Insane medicine – Replace saturated fats in your diet with Vegetable oils (Linoleic acid) to lower cardiac risk!

Replacing saturated fat with vegetable oil is associated with lower coronary artery disease risk based in a study in Circulation recently released (Circulation. 2014;130:1568-1578).

  1. Exchanging 5% of consumed calories from saturated fat sources (red meat and butter) with foods containing linoleic acid (an n-g fatty acid that is polyunsaturated and found in vegetable oil, seeds, and nuts) can decrease coronary heart disease events by 9%. So swap out your saturated fat sources with polyunsaturated fat to help out your heart!
  2. Linoleic acid (polyunsaturated fat) intake was inversely associated with heart disease, such that the more linoleic acid taken in, the lower the risk of heart disease.
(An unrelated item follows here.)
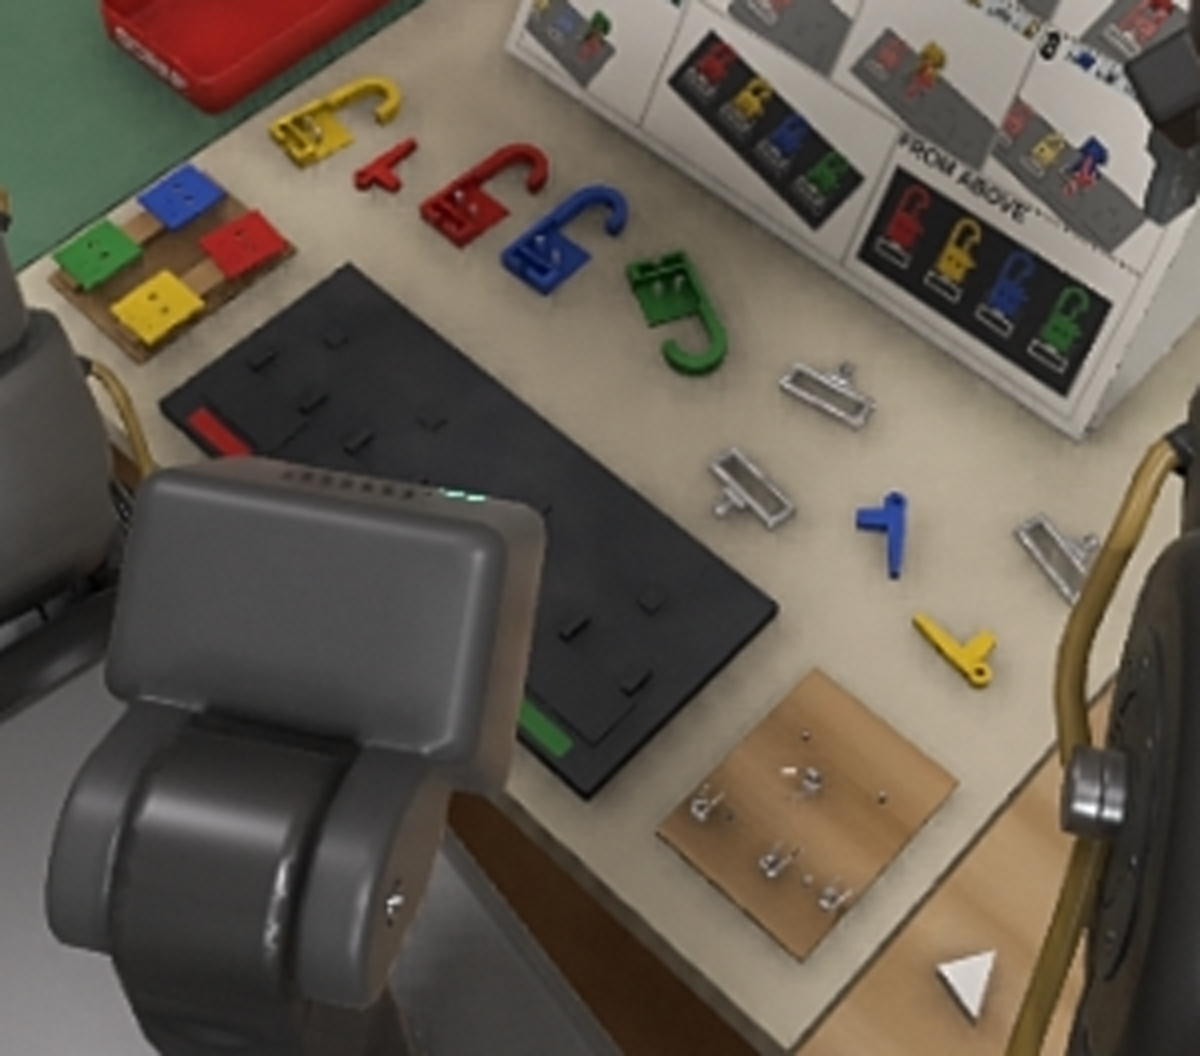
At the best outcomes, there was a 15% lower heart-risk and 21% lower death rates in those who consumed the most linoleic acid sources.
  3. Replace butter, lard, and fat from red meat with liquid vegetable oils when you prepare and cook foods.  By replacing saturated fat in this way, total and LDL cholesterol is reduced.
  4. Sources of Linoleic acid (an omega-6 polyunsaturated fat) include: soybean, sunflower, safflower, and corn oil, as well as nuts and seeds.
  5. Fats have 9 calories per gram. Use 1.5-3 tablespoons of vegetable oil daily to get 5-10% of calories from linoleic acid (100-200 calories total) It is important to replace saturated fat with these sources of polyunsaturated fats (linoleic acid) and not just adding this to the total fat intake.
  6. Linoleic acid does not promote inflammation based on a neutral effect on inflammatory markers or arachidonic acid levels (which increase in inflammation).

Cooking oil examples:

Safflower oil – 78 % PUFA (Linoleic acid)
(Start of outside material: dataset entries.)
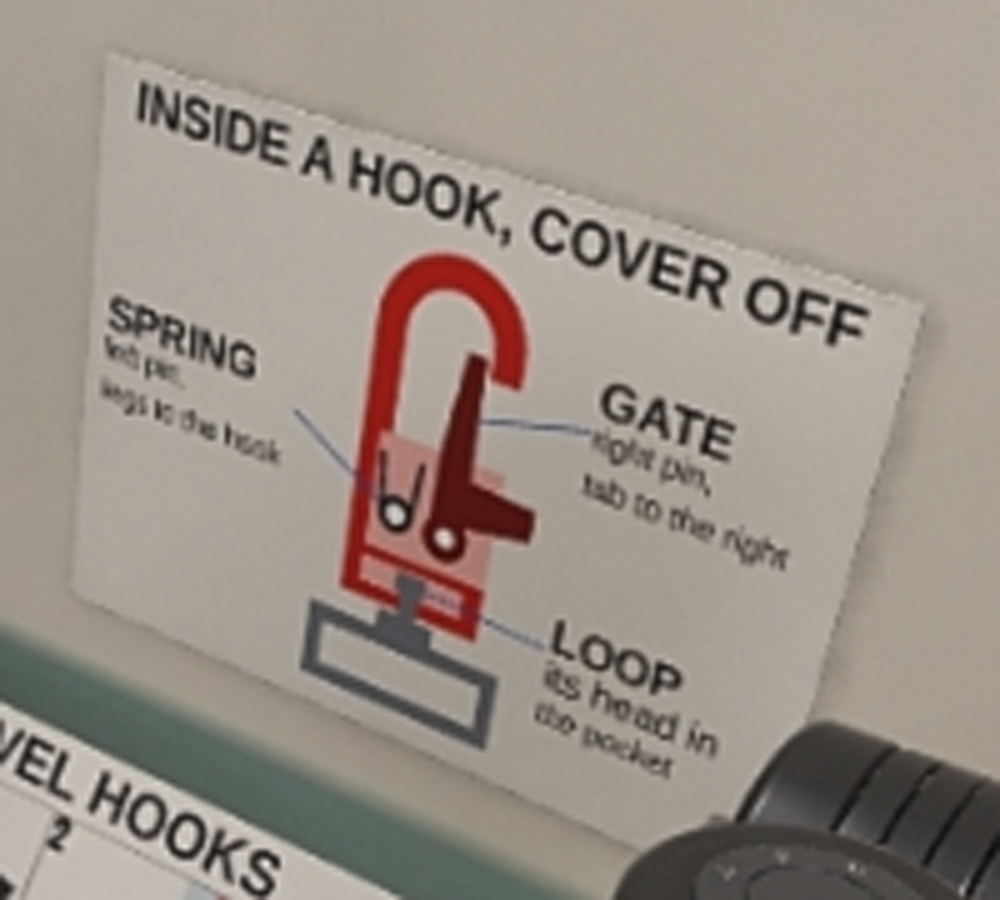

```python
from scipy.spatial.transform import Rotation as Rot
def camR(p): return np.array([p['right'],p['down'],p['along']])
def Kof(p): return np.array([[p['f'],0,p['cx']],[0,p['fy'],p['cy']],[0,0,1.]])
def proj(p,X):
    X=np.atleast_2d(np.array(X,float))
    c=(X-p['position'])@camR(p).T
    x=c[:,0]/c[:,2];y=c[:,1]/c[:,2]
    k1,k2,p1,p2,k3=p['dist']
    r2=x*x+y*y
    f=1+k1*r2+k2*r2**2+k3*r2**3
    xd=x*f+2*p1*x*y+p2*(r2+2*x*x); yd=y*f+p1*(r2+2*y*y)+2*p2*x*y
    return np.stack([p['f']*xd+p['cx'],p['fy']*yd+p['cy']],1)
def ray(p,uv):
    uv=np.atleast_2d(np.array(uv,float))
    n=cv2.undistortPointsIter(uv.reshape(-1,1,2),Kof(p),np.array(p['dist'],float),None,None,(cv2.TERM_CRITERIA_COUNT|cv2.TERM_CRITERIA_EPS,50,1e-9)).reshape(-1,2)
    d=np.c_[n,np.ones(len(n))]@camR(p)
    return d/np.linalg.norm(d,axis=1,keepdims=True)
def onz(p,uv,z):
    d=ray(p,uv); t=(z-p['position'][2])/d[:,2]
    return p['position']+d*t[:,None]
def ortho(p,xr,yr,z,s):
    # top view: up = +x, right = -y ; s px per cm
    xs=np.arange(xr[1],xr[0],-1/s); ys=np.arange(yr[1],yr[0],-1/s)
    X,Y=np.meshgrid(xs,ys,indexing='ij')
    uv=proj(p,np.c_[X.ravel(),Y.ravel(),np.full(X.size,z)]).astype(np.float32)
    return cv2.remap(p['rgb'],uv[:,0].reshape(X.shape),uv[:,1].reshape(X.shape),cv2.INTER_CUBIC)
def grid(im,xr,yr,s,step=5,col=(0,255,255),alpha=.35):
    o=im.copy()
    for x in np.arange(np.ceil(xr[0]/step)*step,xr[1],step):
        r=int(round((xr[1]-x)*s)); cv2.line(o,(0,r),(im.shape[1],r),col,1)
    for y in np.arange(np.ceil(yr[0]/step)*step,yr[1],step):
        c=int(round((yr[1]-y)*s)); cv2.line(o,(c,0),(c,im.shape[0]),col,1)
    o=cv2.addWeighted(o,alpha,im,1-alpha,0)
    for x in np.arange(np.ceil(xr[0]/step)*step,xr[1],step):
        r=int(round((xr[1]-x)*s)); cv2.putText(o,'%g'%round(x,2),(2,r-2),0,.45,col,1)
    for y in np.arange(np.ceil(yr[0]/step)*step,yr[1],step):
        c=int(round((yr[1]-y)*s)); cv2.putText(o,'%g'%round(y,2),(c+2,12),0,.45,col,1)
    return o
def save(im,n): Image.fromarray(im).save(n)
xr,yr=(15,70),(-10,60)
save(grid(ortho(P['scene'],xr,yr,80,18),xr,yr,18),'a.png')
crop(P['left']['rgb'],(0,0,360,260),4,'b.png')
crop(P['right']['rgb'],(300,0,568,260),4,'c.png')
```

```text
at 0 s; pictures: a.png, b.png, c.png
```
Sunflower oil – 69% PUFA (Linoleic acid)

Corn oil – 62%

Soybean oil  – 61 %

Peanut Oil  – 34%

Canola oil  – 29%

Lard – 12 %

Palm oil – 10%

Olive oil  – 9%

Butterfat  – 4%

Palm kernel oil  – 2%

Coconut oil – 2%

 

General notes about fats:

  • Greater intake of trans-fats (hyrogenated oil for example) relative to polyunsaturated fats (PUFA) is associated with higher cardiac risk. N-3 omega fatty acids and alpha-linoleic (ALA), also an n-3 fatty acid) are associated with good cardiac risk. Linoleic acid (LA) , an n-6 PUFA most commonly eaten in the Western diets, also has been shown to be beneficial in preventing cardiac risk, but less investigation had been done regarding this fatty acid. Linoleic acid reduces LDL levels, which is a positive effect for decreasing cardiac risk. LA can be elongated into arachidonic acid, which is inflammatory and thrombogenic (blood clot forming). Studies have shown that LA is in fact not pro-inflammatory in the body. It does not increase C-reactive protein . It also has no effect on other inflammatory marker such as cytokines, fibrinogen, soluble vascular adhesion molecules, plasminogen activator inhibitor type 1, or tumor necrosis factor-α.
  • There appears to be a linear response to increasing LA intake – as one takes in more LA, there is less coronary events (heart attacks) and less death! Thus n-6 fatty acids (Linoleic acid) has cardioprotective effects! Increasing LA intake by 5% led to 9% less coronary heart disease and 13% less death!
  • It had been assumed that LA is converted to arachidonic acid (AA), which is inflammatory. AA  is the main precursor of eicosanoids with inflammatory and thrombogenic properties, such as prostaglandin E2, thromboxane A2, and leukotriene B4. It has been found, however, that the conversion of LA to AA is tightly controlled in the body, thus there is no increase in inflammation.